Section 8.1 Employee Incentive Plans and Employee Arrangements. SteelCo and USX shall take all actions necessary so that SteelCo has established, amended and/or assumed at or prior to the Separation Effective Time such Employee Incentive Plans and Employee Arrangements as the parties deem necessary and appropriate.
Section 8.2 Treatment of USX Corporate Employees.
(a) In connection with the Separation, there will be an assignment or reassignment of USX Corporate Employees who currently provide accounting, audit, corporate finance, government affairs, investor relations, public affairs, strategic planning, legal, stock transfer, Tax and other services primarily related to corporate-wide matters to either Marathon Oil Corporation or SteelCo. Marathon Oil Corporation and SteelCo will be responsible for their own needs in these areas. Such USX Corporate Employees to be assigned to Marathon Oil Corporation, including, without limitation, those to be set forth on Section 8.2(a)(i) of the Disclosure Letter, will be covered by employee benefit plans applicable to Marathon Oil Corporation employees. Such USX Corporate Employees to be reassigned to SteelCo, including without limitation, those to be set forth on Section 8.2(a)(ii) of the Disclosure Letter, will be covered by the same employee benefit plans they were provided while USX Corporate Employees.

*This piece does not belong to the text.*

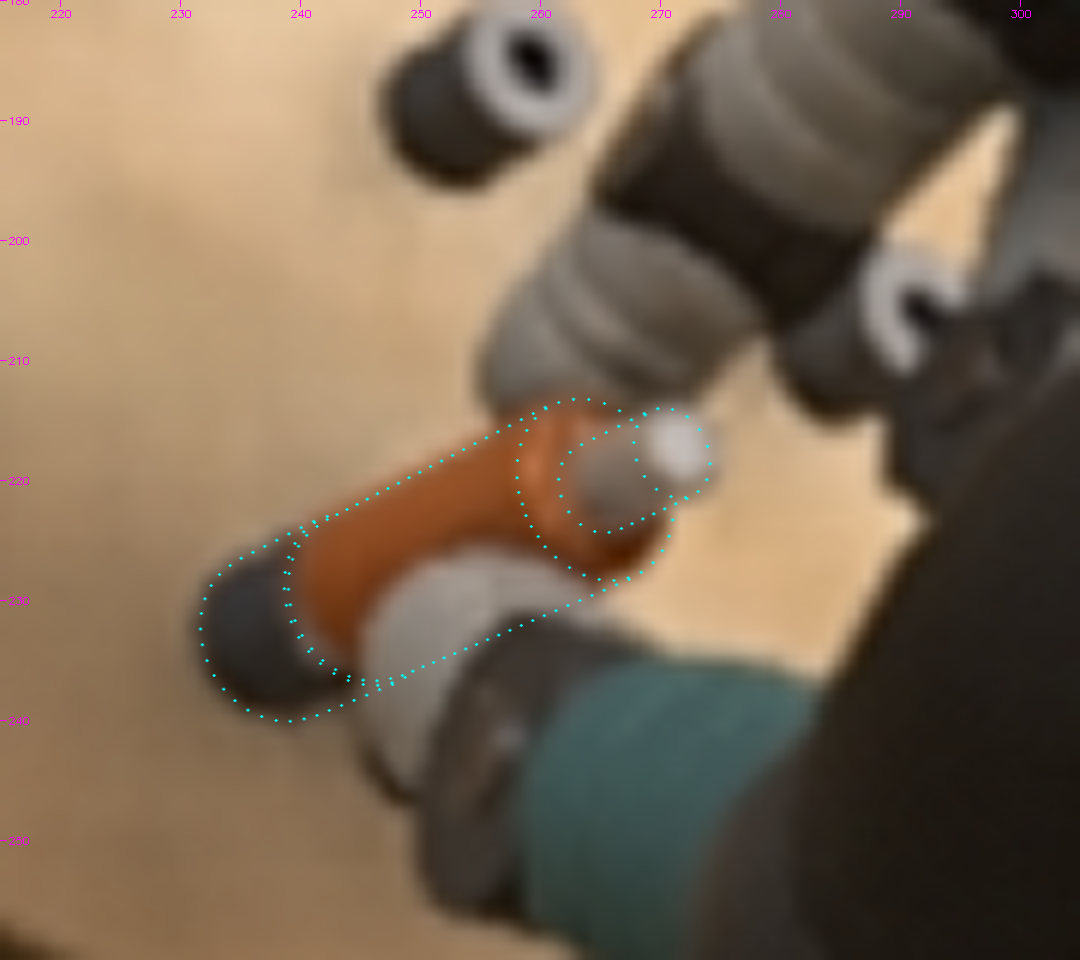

(b) The assets relating to all qualified defined pension benefits earned by USX Corporate Employees while under the employment of USX and Old USX will be retained and the benefits paid for by the USS Non-Union Plan. With respect to the USX Corporation Executive Management Supplemental Pension Program, the USX Corporation Non Tax-Qualified Pension Plan, and the USX Corporation Supplemental Thrift Program, all non-qualified benefit plans, following the Separation, Marathon Oil Corporation and SteelCo will share liability, Marathon Oil Corporation (65%) and SteelCo (35%), for the payment of benefits earned by USX Corporate Employees that are attributable to service by such employees while employed as USX Corporate Employees prior to the Separation, as adjusted, where applicable, for subsequent increases in compensation, including increases following the Separation.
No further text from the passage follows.